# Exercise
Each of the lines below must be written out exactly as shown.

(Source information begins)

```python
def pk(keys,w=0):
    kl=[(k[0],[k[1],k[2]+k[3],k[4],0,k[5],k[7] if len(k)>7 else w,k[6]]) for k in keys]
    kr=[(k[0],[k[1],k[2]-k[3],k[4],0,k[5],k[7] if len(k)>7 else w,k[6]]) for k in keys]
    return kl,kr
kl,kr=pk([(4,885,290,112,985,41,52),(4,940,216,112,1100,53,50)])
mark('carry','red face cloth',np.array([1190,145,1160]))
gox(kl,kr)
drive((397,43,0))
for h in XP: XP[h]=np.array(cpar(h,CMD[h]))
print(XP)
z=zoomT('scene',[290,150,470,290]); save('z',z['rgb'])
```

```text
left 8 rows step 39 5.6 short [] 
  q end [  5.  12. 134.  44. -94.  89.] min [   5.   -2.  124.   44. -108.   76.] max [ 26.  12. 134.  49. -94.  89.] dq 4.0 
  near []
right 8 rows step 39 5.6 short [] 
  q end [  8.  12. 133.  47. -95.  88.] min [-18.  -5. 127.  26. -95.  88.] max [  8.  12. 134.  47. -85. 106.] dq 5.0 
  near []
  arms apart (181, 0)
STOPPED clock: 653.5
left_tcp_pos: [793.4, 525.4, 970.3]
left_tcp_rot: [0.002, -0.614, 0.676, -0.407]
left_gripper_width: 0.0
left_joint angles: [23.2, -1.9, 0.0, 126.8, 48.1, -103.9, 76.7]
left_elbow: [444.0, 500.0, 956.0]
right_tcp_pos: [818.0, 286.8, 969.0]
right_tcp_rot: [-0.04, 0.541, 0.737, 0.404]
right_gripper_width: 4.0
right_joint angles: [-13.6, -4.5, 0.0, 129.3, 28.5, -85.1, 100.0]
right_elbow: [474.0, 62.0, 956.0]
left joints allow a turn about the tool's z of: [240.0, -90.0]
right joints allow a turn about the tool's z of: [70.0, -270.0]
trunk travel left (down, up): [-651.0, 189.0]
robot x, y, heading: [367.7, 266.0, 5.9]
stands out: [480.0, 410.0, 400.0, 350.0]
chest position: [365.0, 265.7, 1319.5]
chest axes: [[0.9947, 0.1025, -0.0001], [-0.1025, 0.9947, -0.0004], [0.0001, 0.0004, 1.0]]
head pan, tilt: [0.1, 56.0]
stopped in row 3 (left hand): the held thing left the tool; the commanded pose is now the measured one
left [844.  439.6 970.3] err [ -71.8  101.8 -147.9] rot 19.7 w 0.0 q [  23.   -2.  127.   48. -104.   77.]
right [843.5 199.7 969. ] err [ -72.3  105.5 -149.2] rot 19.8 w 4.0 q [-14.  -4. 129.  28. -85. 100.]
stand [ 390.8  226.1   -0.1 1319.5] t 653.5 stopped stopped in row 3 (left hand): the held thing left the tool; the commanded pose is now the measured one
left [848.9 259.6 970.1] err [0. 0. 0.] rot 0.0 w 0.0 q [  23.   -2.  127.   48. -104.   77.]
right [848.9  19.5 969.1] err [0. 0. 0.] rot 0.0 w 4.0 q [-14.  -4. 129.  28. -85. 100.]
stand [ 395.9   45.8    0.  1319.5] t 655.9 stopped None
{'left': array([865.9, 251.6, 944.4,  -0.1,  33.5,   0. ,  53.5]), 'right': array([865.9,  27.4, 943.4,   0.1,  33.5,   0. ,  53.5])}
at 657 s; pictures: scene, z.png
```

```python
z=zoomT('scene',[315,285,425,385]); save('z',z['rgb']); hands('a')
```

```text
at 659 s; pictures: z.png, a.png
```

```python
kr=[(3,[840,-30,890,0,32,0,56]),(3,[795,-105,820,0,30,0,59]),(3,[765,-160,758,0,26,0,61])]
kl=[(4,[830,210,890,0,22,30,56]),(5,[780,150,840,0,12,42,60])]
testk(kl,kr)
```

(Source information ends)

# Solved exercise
```python
def pk(keys,w=0):
    kl=[(k[0],[k[1],k[2]+k[3],k[4],0,k[5],k[7] if len(k)>7 else w,k[6]]) for k in keys]
    kr=[(k[0],[k[1],k[2]-k[3],k[4],0,k[5],k[7] if len(k)>7 else w,k[6]]) for k in keys]
    return kl,kr
kl,kr=pk([(4,885,290,112,985,41,52),(4,940,216,112,1100,53,50)])
mark('carry','red face cloth',np.array([1190,145,1160]))
gox(kl,kr)
drive((397,43,0))
for h in XP: XP[h]=np.array(cpar(h,CMD[h]))
print(XP)
z=zoomT('scene',[290,150,470,290]); save('z',z['rgb'])
```

```text
left 8 rows step 39 5.6 short [] 
  q end [  5.  12. 134.  44. -94.  89.] min [   5.   -2.  124.   44. -108.   76.] max [ 26.  12. 134.  49. -94.  89.] dq 4.0 
  near []
right 8 rows step 39 5.6 short [] 
  q end [  8.  12. 133.  47. -95.  88.] min [-18.  -5. 127.  26. -95.  88.] max [  8.  12. 134.  47. -85. 106.] dq 5.0 
  near []
  arms apart (181, 0)
STOPPED clock: 653.5
left_tcp_pos: [793.4, 525.4, 970.3]
left_tcp_rot: [0.002, -0.614, 0.676, -0.407]
left_gripper_width: 0.0
left_joint angles: [23.2, -1.9, 0.0, 126.8, 48.1, -103.9, 76.7]
left_elbow: [444.0, 500.0, 956.0]
right_tcp_pos: [818.0, 286.8, 969.0]
right_tcp_rot: [-0.04, 0.541, 0.737, 0.404]
right_gripper_width: 4.0
right_joint angles: [-13.6, -4.5, 0.0, 129.3, 28.5, -85.1, 100.0]
right_elbow: [474.0, 62.0, 956.0]
left joints allow a turn about the tool's z of: [240.0, -90.0]
right joints allow a turn about the tool's z of: [70.0, -270.0]
trunk travel left (down, up): [-651.0, 189.0]
robot x, y, heading: [367.7, 266.0, 5.9]
stands out: [480.0, 410.0, 400.0, 350.0]
chest position: [365.0, 265.7, 1319.5]
chest axes: [[0.9947, 0.1025, -0.0001], [-0.1025, 0.9947, -0.0004], [0.0001, 0.0004, 1.0]]
head pan, tilt: [0.1, 56.0]
stopped in row 3 (left hand): the held thing left the tool; the commanded pose is now the measured one
left [844.  439.6 970.3] err [ -71.8  101.8 -147.9] rot 19.7 w 0.0 q [  23.   -2.  127.   48. -104.   77.]
right [843.5 199.7 969. ] err [ -72.3  105.5 -149.2] rot 19.8 w 4.0 q [-14.  -4. 129.  28. -85. 100.]
stand [ 390.8  226.1   -0.1 1319.5] t 653.5 stopped stopped in row 3 (left hand): the held thing left the tool; the commanded pose is now the measured one
left [848.9 259.6 970.1] err [0. 0. 0.] rot 0.0 w 0.0 q [  23.   -2.  127.   48. -104.   77.]
right [848.9  19.5 969.1] err [0. 0. 0.] rot 0.0 w 4.0 q [-14.  -4. 129.  28. -85. 100.]
stand [ 395.9   45.8    0.  1319.5] t 655.9 stopped None
{'left': array([865.9, 251.6, 944.4,  -0.1,  33.5,   0. ,  53.5]), 'right': array([865.9,  27.4, 943.4,   0.1,  33.5,   0. ,  53.5])}
at 657 s; pictures: scene, z.png
```

```python
z=zoomT('scene',[315,285,425,385]); save('z',z['rgb']); hands('a')
```

```text
at 659 s; pictures: z.png, a.png
```

```python
kr=[(3,[840,-30,890,0,32,0,56]),(3,[795,-105,820,0,30,0,59]),(3,[765,-160,758,0,26,0,61])]
kl=[(4,[830,210,890,0,22,30,56]),(5,[780,150,840,0,12,42,60])]
testk(kl,kr)
```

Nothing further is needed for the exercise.